Giudice descartou ter qualquer informação de que teria existido lá algum tipo de arrastão, ainda mais premeditado. Ele disse ainda que, no âmbito da polícia, não é possível impedir que encontros em shoppings ocorram, salvo quando declaradamente possuem caráter criminoso.

— A movimentação pacífica e ordeira não há o que se fazer, isso é autorizado constitucionalmente e é um direito do cidadão. O que a polícia não vai deixar acontecer são as manifestações com vandalismo e quebra-quebra. Essa é a nossa função.

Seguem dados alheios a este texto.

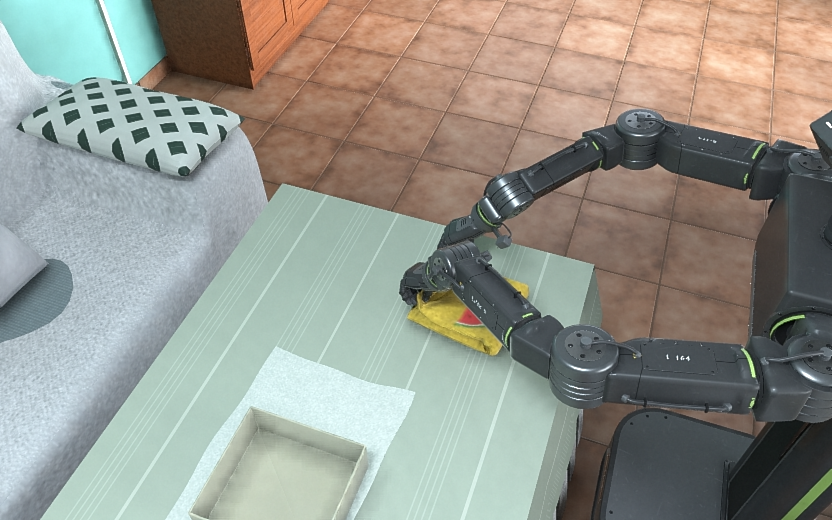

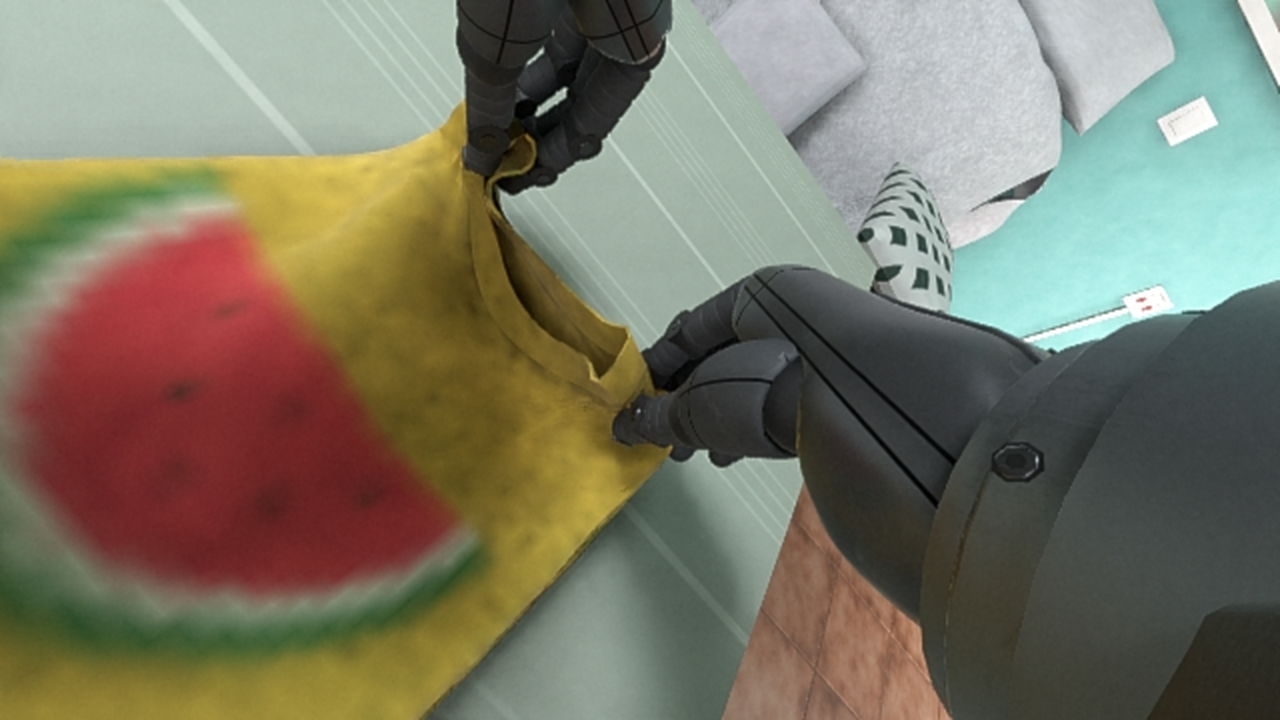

A posição vai ao encontro do que disse a SSP (Secretaria de Segurança Pública de São Paulo), por meio da sua assessoria de imprensa. De acordo com a secretaria, a segurança dentro de estabelecimentos privados é de responsabilidade do empreendimento, cabendo a eles acionarem a polícia, caso tenham conhecimento prévio de alguma movimentação suspeita, seja ela organizada pelas redes sociais ou não.

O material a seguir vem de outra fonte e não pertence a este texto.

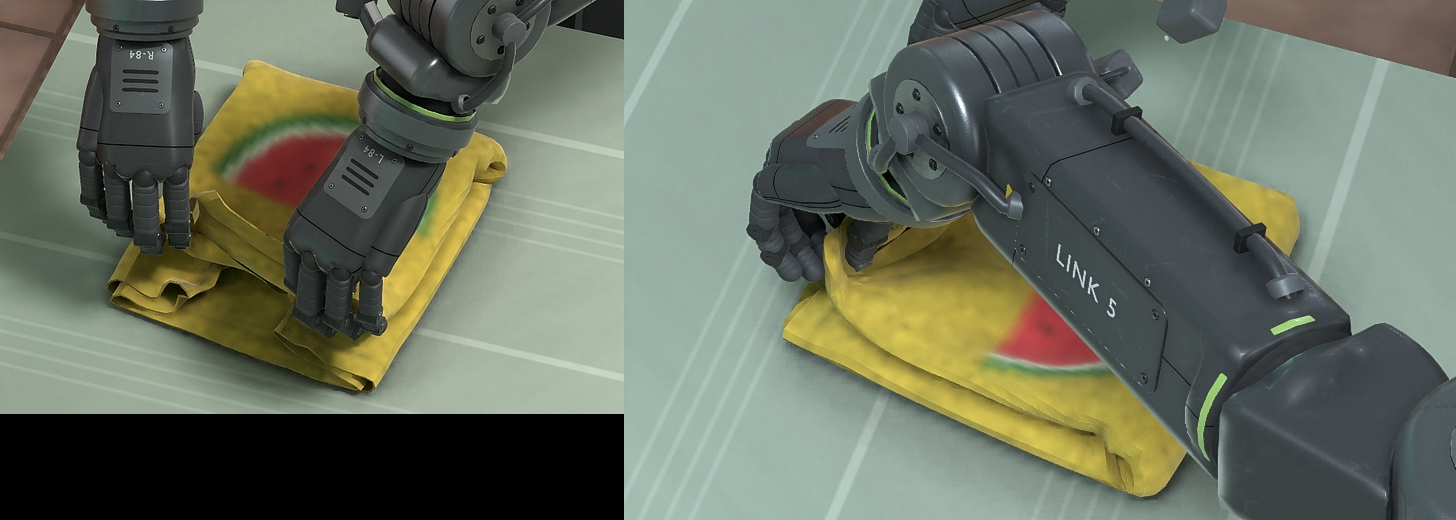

A SSP afirmou ainda não ter recebido, até o fim da tarde desta terça-feira, nenhum pedido por parte da Alshop (Associação Brasileira de Lojistas de Shopping) para um aumento da segurança nos arredores de shoppings. A posição do órgão reflete parte do pensamento do delegado do Deic. Para Giudice, o evento ocorrido em Itaquera tomou uma proporção “além da conta” até mesmo para quem organizou.

— Duvido que alguém soubesse que ia acontecer o que aconteceu. Acho que o negócio ficou maior do que se imaginou, até mesmo para quem estava convocando. Me parece que o objetivo não era fazer bagunça, não sei, posso estar enganado. Acho que era uma festa ou alguma coisa do gênero.

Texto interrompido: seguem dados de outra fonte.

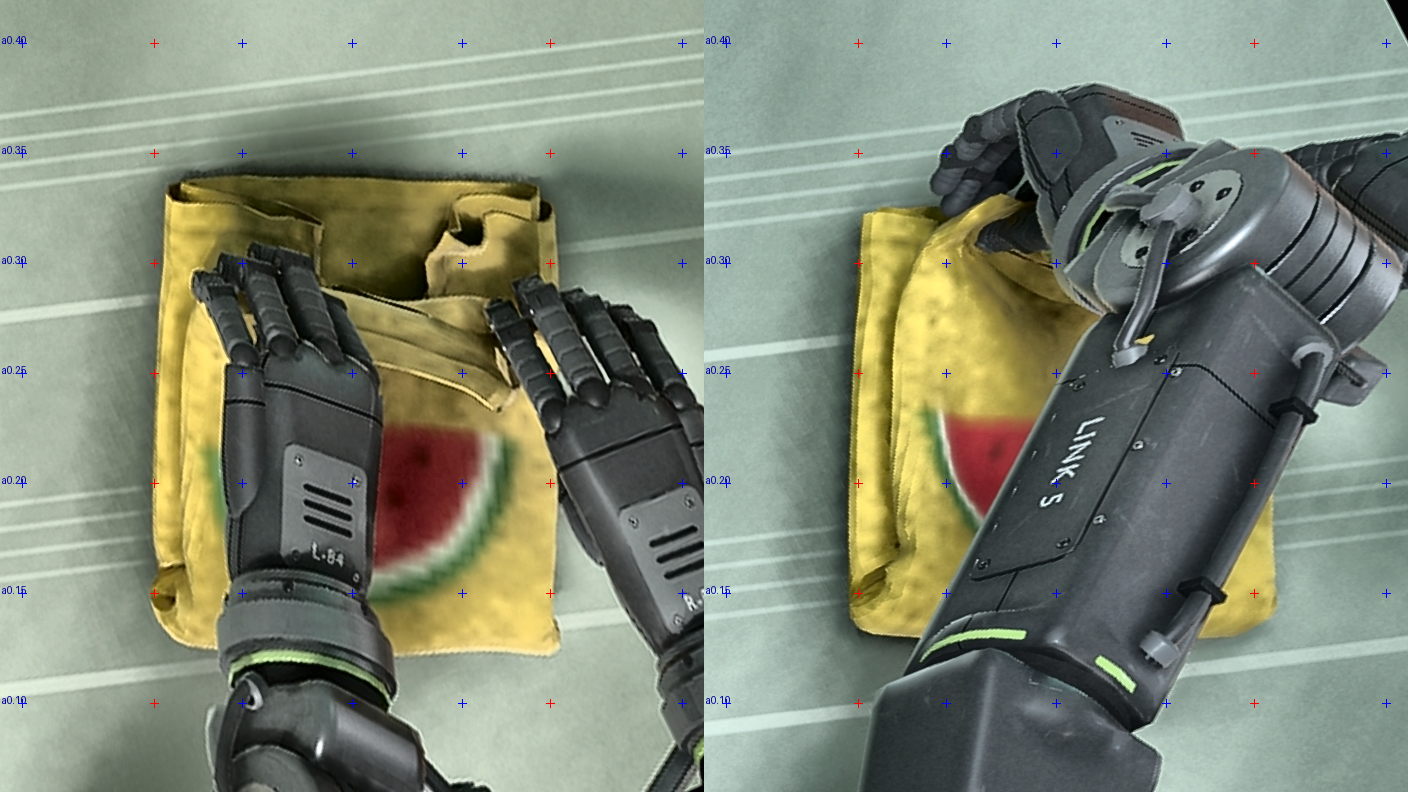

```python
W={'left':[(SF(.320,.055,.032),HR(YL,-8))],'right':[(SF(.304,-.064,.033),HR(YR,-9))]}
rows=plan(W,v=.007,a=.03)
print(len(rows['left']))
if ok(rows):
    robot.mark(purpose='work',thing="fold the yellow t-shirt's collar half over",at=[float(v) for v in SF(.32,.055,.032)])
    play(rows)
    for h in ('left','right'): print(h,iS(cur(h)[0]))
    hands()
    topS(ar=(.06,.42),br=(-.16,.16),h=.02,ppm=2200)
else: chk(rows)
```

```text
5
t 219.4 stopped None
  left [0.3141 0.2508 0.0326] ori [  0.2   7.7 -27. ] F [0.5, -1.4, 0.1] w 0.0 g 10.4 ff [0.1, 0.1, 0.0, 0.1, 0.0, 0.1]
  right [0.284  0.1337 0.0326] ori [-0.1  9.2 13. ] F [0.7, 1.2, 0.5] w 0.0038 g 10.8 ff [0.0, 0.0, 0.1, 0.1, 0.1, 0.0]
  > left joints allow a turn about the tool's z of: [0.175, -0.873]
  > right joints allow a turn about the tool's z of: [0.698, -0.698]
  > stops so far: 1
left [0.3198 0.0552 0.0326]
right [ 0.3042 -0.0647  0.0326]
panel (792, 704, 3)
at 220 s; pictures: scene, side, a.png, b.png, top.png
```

O delegado Luiz Antônio da Cruz, responsável do 65º DP pela investigação, foi procurado pela reportagem do R7, mas não foi localizado. O Deic se diz “à disposição”, tão logo receba detalhes da investigação que está a cargo da delegacia da região, para ajudar na possível identificação de pessoas que tenham cometido algum crime no último sábado no Shopping Metrô Itaquera.

— Se houver a necessidade. Temos que saber primeiro o que foi aquilo? Qual era o objetivo daquilo? Era um evento sozinho, se vai acontecer reiteradamente. Tenho cá minhas dúvidas se aquele pessoal vai se reunir de novo. Talvez esteja errado. Vamos ver como isso vai acontecer. A polícia sabendo como isso vai acontecer poderá se movimentar anteriormente, aí já debela esse tipo de coisa.

O Shopping Aricanduva já declarou, em nota, que está ciente do encontro marcado para o próximo sábado e que irá reforçar a segurança. De acordo com a assessoria da SSP, apenas o estabelecimento privado pode, se julgar necessário, impedir a realização de qualquer encontro em suas dependências.

Outros encontros já agendados são no Shopping União Osasco (próximo sábado), no Shopping Taboão da Serra (21 de dezembro), mais dois no Shopping Metrô Itaquera (dia 21 de dezembro e 11 de janeiro), e no Shopping Tatuapé (29 de dezembro).